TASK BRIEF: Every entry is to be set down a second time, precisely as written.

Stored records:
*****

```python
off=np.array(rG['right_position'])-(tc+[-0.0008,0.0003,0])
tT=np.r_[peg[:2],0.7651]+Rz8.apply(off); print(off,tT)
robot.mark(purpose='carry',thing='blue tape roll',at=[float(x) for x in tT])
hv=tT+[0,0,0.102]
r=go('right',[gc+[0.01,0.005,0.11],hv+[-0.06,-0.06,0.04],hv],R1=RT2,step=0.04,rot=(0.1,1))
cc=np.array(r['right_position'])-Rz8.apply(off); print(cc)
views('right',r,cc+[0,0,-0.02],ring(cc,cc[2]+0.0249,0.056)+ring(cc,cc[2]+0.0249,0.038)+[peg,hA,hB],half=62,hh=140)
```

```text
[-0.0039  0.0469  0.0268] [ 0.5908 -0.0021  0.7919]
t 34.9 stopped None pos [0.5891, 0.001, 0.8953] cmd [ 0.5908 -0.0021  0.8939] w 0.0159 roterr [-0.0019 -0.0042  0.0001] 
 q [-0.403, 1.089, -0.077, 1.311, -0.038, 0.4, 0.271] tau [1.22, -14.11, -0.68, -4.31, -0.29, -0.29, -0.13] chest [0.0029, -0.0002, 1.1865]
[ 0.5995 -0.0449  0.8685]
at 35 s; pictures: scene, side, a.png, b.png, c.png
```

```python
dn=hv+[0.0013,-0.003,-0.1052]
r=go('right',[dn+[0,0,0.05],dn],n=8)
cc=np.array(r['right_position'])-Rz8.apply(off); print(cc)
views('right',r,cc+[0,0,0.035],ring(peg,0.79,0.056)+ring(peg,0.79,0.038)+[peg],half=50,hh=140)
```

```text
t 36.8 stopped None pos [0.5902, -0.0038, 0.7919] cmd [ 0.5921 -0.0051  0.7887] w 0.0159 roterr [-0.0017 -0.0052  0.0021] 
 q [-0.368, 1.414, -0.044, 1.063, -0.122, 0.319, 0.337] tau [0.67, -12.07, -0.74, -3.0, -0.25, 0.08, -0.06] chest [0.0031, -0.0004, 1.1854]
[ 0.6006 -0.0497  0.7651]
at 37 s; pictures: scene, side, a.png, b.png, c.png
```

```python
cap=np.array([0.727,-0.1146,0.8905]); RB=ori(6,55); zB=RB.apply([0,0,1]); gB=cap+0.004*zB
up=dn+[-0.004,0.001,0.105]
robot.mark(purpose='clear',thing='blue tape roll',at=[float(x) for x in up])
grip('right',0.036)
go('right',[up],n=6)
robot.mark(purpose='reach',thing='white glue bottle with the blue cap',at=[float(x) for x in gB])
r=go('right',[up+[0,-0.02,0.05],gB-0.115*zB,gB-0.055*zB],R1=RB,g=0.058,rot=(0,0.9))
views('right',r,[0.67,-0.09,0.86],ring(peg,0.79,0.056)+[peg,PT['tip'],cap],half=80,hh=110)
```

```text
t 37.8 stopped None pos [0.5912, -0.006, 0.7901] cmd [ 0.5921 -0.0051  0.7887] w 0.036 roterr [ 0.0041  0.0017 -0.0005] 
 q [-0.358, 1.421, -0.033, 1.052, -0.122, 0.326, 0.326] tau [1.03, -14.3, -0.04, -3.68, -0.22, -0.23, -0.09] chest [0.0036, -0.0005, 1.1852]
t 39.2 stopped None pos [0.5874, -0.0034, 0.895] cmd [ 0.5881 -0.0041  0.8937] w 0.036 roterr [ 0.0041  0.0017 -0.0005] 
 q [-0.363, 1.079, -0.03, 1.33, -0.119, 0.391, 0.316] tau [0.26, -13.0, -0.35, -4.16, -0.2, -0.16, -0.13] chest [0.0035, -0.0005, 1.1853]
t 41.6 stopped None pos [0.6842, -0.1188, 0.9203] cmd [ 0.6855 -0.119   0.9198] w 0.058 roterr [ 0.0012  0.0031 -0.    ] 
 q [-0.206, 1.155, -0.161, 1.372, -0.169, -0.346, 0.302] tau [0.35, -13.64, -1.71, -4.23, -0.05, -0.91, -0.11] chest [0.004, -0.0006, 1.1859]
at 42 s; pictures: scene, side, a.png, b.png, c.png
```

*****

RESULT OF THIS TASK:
```python
off=np.array(rG['right_position'])-(tc+[-0.0008,0.0003,0])
tT=np.r_[peg[:2],0.7651]+Rz8.apply(off); print(off,tT)
robot.mark(purpose='carry',thing='blue tape roll',at=[float(x) for x in tT])
hv=tT+[0,0,0.102]
r=go('right',[gc+[0.01,0.005,0.11],hv+[-0.06,-0.06,0.04],hv],R1=RT2,step=0.04,rot=(0.1,1))
cc=np.array(r['right_position'])-Rz8.apply(off); print(cc)
views('right',r,cc+[0,0,-0.02],ring(cc,cc[2]+0.0249,0.056)+ring(cc,cc[2]+0.0249,0.038)+[peg,hA,hB],half=62,hh=140)
```

```text
[-0.0039  0.0469  0.0268] [ 0.5908 -0.0021  0.7919]
t 34.9 stopped None pos [0.5891, 0.001, 0.8953] cmd [ 0.5908 -0.0021  0.8939] w 0.0159 roterr [-0.0019 -0.0042  0.0001] 
 q [-0.403, 1.089, -0.077, 1.311, -0.038, 0.4, 0.271] tau [1.22, -14.11, -0.68, -4.31, -0.29, -0.29, -0.13] chest [0.0029, -0.0002, 1.1865]
[ 0.5995 -0.0449  0.8685]
at 35 s; pictures: scene, side, a.png, b.png, c.png
```

```python
dn=hv+[0.0013,-0.003,-0.1052]
r=go('right',[dn+[0,0,0.05],dn],n=8)
cc=np.array(r['right_position'])-Rz8.apply(off); print(cc)
views('right',r,cc+[0,0,0.035],ring(peg,0.79,0.056)+ring(peg,0.79,0.038)+[peg],half=50,hh=140)
```

```text
t 36.8 stopped None pos [0.5902, -0.0038, 0.7919] cmd [ 0.5921 -0.0051  0.7887] w 0.0159 roterr [-0.0017 -0.0052  0.0021] 
 q [-0.368, 1.414, -0.044, 1.063, -0.122, 0.319, 0.337] tau [0.67, -12.07, -0.74, -3.0, -0.25, 0.08, -0.06] chest [0.0031, -0.0004, 1.1854]
[ 0.6006 -0.0497  0.7651]
at 37 s; pictures: scene, side, a.png, b.png, c.png
```

```python
cap=np.array([0.727,-0.1146,0.8905]); RB=ori(6,55); zB=RB.apply([0,0,1]); gB=cap+0.004*zB
up=dn+[-0.004,0.001,0.105]
robot.mark(purpose='clear',thing='blue tape roll',at=[float(x) for x in up])
grip('right',0.036)
go('right',[up],n=6)
robot.mark(purpose='reach',thing='white glue bottle with the blue cap',at=[float(x) for x in gB])
r=go('right',[up+[0,-0.02,0.05],gB-0.115*zB,gB-0.055*zB],R1=RB,g=0.058,rot=(0,0.9))
views('right',r,[0.67,-0.09,0.86],ring(peg,0.79,0.056)+[peg,PT['tip'],cap],half=80,hh=110)
```

```text
t 37.8 stopped None pos [0.5912, -0.006, 0.7901] cmd [ 0.5921 -0.0051  0.7887] w 0.036 roterr [ 0.0041  0.0017 -0.0005] 
 q [-0.358, 1.421, -0.033, 1.052, -0.122, 0.326, 0.326] tau [1.03, -14.3, -0.04, -3.68, -0.22, -0.23, -0.09] chest [0.0036, -0.0005, 1.1852]
t 39.2 stopped None pos [0.5874, -0.0034, 0.895] cmd [ 0.5881 -0.0041  0.8937] w 0.036 roterr [ 0.0041  0.0017 -0.0005] 
 q [-0.363, 1.079, -0.03, 1.33, -0.119, 0.391, 0.316] tau [0.26, -13.0, -0.35, -4.16, -0.2, -0.16, -0.13] chest [0.0035, -0.0005, 1.1853]
t 41.6 stopped None pos [0.6842, -0.1188, 0.9203] cmd [ 0.6855 -0.119   0.9198] w 0.058 roterr [ 0.0012  0.0031 -0.    ] 
 q [-0.206, 1.155, -0.161, 1.372, -0.169, -0.346, 0.302] tau [0.35, -13.64, -1.71, -4.23, -0.05, -0.91, -0.11] chest [0.004, -0.0006, 1.1859]
at 42 s; pictures: scene, side, a.png, b.png, c.png
```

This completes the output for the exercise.